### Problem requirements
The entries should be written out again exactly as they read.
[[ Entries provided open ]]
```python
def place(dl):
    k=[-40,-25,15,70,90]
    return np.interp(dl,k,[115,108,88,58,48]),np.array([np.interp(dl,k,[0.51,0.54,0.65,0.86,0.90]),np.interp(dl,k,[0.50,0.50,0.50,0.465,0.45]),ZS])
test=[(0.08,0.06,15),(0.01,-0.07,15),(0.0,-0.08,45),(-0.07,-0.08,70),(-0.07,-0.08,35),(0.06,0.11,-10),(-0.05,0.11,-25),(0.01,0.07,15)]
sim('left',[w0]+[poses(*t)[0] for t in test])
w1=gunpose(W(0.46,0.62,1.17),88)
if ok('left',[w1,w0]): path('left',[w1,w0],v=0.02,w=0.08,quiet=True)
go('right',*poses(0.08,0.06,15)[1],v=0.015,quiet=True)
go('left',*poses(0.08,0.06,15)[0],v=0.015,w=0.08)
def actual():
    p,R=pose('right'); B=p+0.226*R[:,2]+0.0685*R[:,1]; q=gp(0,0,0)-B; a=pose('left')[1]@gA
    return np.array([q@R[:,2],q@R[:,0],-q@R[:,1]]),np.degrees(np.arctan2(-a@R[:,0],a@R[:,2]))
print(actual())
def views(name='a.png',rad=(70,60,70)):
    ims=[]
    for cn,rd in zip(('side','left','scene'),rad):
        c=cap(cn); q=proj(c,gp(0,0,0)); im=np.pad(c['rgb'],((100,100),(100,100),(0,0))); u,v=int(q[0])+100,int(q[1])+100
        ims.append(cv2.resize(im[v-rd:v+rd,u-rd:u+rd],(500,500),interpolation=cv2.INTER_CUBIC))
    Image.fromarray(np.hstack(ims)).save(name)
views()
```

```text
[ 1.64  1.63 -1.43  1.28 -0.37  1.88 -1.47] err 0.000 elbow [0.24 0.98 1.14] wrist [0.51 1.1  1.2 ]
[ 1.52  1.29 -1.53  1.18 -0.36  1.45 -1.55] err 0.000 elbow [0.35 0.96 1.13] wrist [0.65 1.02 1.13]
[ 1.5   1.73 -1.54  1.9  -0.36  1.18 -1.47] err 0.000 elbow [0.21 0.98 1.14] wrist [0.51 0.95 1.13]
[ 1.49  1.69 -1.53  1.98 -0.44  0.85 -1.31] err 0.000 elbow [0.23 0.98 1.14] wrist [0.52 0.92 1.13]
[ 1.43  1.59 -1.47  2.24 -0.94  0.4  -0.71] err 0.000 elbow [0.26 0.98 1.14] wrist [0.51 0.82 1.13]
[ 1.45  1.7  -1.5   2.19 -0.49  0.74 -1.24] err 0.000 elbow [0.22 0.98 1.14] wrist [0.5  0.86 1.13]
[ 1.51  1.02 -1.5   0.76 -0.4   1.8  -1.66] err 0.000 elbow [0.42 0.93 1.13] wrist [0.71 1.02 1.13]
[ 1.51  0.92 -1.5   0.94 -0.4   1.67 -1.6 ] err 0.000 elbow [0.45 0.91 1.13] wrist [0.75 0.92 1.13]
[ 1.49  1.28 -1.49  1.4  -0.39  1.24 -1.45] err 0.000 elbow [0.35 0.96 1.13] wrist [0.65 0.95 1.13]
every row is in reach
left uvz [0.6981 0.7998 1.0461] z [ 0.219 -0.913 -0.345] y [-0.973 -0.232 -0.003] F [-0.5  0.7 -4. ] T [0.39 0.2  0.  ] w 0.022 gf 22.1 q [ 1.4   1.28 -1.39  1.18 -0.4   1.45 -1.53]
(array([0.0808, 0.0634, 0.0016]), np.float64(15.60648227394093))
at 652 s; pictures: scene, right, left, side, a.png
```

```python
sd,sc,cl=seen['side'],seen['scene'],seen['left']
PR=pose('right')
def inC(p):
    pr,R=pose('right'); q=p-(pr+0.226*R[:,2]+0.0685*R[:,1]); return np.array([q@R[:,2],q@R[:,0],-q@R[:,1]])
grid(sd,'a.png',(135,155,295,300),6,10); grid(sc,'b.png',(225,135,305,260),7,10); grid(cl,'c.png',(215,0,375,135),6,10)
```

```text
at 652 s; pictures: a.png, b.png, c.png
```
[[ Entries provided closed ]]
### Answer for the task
```python
def place(dl):
    k=[-40,-25,15,70,90]
    return np.interp(dl,k,[115,108,88,58,48]),np.array([np.interp(dl,k,[0.51,0.54,0.65,0.86,0.90]),np.interp(dl,k,[0.50,0.50,0.50,0.465,0.45]),ZS])
test=[(0.08,0.06,15),(0.01,-0.07,15),(0.0,-0.08,45),(-0.07,-0.08,70),(-0.07,-0.08,35),(0.06,0.11,-10),(-0.05,0.11,-25),(0.01,0.07,15)]
sim('left',[w0]+[poses(*t)[0] for t in test])
w1=gunpose(W(0.46,0.62,1.17),88)
if ok('left',[w1,w0]): path('left',[w1,w0],v=0.02,w=0.08,quiet=True)
go('right',*poses(0.08,0.06,15)[1],v=0.015,quiet=True)
go('left',*poses(0.08,0.06,15)[0],v=0.015,w=0.08)
def actual():
    p,R=pose('right'); B=p+0.226*R[:,2]+0.0685*R[:,1]; q=gp(0,0,0)-B; a=pose('left')[1]@gA
    return np.array([q@R[:,2],q@R[:,0],-q@R[:,1]]),np.degrees(np.arctan2(-a@R[:,0],a@R[:,2]))
print(actual())
def views(name='a.png',rad=(70,60,70)):
    ims=[]
    for cn,rd in zip(('side','left','scene'),rad):
        c=cap(cn); q=proj(c,gp(0,0,0)); im=np.pad(c['rgb'],((100,100),(100,100),(0,0))); u,v=int(q[0])+100,int(q[1])+100
        ims.append(cv2.resize(im[v-rd:v+rd,u-rd:u+rd],(500,500),interpolation=cv2.INTER_CUBIC))
    Image.fromarray(np.hstack(ims)).save(name)
views()
```

```text
[ 1.64  1.63 -1.43  1.28 -0.37  1.88 -1.47] err 0.000 elbow [0.24 0.98 1.14] wrist [0.51 1.1  1.2 ]
[ 1.52  1.29 -1.53  1.18 -0.36  1.45 -1.55] err 0.000 elbow [0.35 0.96 1.13] wrist [0.65 1.02 1.13]
[ 1.5   1.73 -1.54  1.9  -0.36  1.18 -1.47] err 0.000 elbow [0.21 0.98 1.14] wrist [0.51 0.95 1.13]
[ 1.49  1.69 -1.53  1.98 -0.44  0.85 -1.31] err 0.000 elbow [0.23 0.98 1.14] wrist [0.52 0.92 1.13]
[ 1.43  1.59 -1.47  2.24 -0.94  0.4  -0.71] err 0.000 elbow [0.26 0.98 1.14] wrist [0.51 0.82 1.13]
[ 1.45  1.7  -1.5   2.19 -0.49  0.74 -1.24] err 0.000 elbow [0.22 0.98 1.14] wrist [0.5  0.86 1.13]
[ 1.51  1.02 -1.5   0.76 -0.4   1.8  -1.66] err 0.000 elbow [0.42 0.93 1.13] wrist [0.71 1.02 1.13]
[ 1.51  0.92 -1.5   0.94 -0.4   1.67 -1.6 ] err 0.000 elbow [0.45 0.91 1.13] wrist [0.75 0.92 1.13]
[ 1.49  1.28 -1.49  1.4  -0.39  1.24 -1.45] err 0.000 elbow [0.35 0.96 1.13] wrist [0.65 0.95 1.13]
every row is in reach
left uvz [0.6981 0.7998 1.0461] z [ 0.219 -0.913 -0.345] y [-0.973 -0.232 -0.003] F [-0.5  0.7 -4. ] T [0.39 0.2  0.  ] w 0.022 gf 22.1 q [ 1.4   1.28 -1.39  1.18 -0.4   1.45 -1.53]
(array([0.0808, 0.0634, 0.0016]), np.float64(15.60648227394093))
at 652 s; pictures: scene, right, left, side, a.png
```

```python
sd,sc,cl=seen['side'],seen['scene'],seen['left']
PR=pose('right')
def inC(p):
    pr,R=pose('right'); q=p-(pr+0.226*R[:,2]+0.0685*R[:,1]); return np.array([q@R[:,2],q@R[:,0],-q@R[:,1]])
grid(sd,'a.png',(135,155,295,300),6,10); grid(sc,'b.png',(225,135,305,260),7,10); grid(cl,'c.png',(215,0,375,135),6,10)
```

```text
at 652 s; pictures: a.png, b.png, c.png
```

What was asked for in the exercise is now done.